AJAC  Vol.6 No.4 , March 2015
Analysis of ATR-FTIR Absorption-Reflection Data from 13 Polymeric Fabric Materials Using Chemometrics
ABSTRACT
We used both correlation and covariance-principal component analysis (PCA) to classify the same absorption-reflectance data collected from 13 different polymeric fabric materials that was obtained using Attenuated Total Reflectance-Fourier Transform Infrared spectroscopy (ATR-FTIR). The application of the two techniques, though similar, yielded results that represent different chemical properties of the polymeric substances. On one hand, correlation-PCA enabled the classification of the fabric materials according to the organic functional groups of their repeating monomer units.
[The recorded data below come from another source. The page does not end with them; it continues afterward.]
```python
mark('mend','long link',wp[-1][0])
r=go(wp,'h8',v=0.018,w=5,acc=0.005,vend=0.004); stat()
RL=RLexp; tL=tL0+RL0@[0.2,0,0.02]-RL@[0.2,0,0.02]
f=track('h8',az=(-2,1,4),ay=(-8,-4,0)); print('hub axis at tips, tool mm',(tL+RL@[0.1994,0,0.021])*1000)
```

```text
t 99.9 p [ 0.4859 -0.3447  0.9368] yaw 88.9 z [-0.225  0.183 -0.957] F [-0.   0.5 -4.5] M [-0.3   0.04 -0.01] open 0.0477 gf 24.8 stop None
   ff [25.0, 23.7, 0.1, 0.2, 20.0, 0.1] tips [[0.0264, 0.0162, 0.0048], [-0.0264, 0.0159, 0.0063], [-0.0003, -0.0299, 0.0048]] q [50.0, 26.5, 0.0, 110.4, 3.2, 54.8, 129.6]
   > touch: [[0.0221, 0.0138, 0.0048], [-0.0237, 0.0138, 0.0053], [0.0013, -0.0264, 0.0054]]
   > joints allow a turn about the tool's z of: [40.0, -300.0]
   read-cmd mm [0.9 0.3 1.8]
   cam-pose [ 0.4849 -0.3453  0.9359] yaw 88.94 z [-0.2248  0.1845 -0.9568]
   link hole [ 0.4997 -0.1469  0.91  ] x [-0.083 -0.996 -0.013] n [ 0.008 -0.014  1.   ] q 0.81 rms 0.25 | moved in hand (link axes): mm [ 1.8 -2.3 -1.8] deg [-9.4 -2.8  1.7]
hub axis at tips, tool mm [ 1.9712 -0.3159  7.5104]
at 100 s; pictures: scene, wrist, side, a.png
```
On the other hand, covariance-PCA was used to classify the fabric materials primarily according to their origins; natural (animal or plant) or synthetic. Hence besides major chemical functional groups of the repeat units, it appears covariance-PCA is also sensitive to other characteristic chemical (inorganic and/or organic) or biochemical material inclusions that are found in different samples. We therefore recommend the application of both covariance-PCA and correlation-PCA on datasets, whenever applicable, to enable a broader classification of spectroscopic information through data mining and exploration.

Cite this paper
Pumure, I. , Ford, S. , Shannon, J. , Kohen, C. , Mulcahy, A. , Frank, K. , Sisco, S. and Chaukura, N. (2015) Analysis of ATR-FTIR Absorption-Reflection Data from 13 Polymeric Fabric Materials Using Chemometrics. American Journal of Analytical Chemistry, 6, 305-312. doi: 10.4236/ajac.2015.64029.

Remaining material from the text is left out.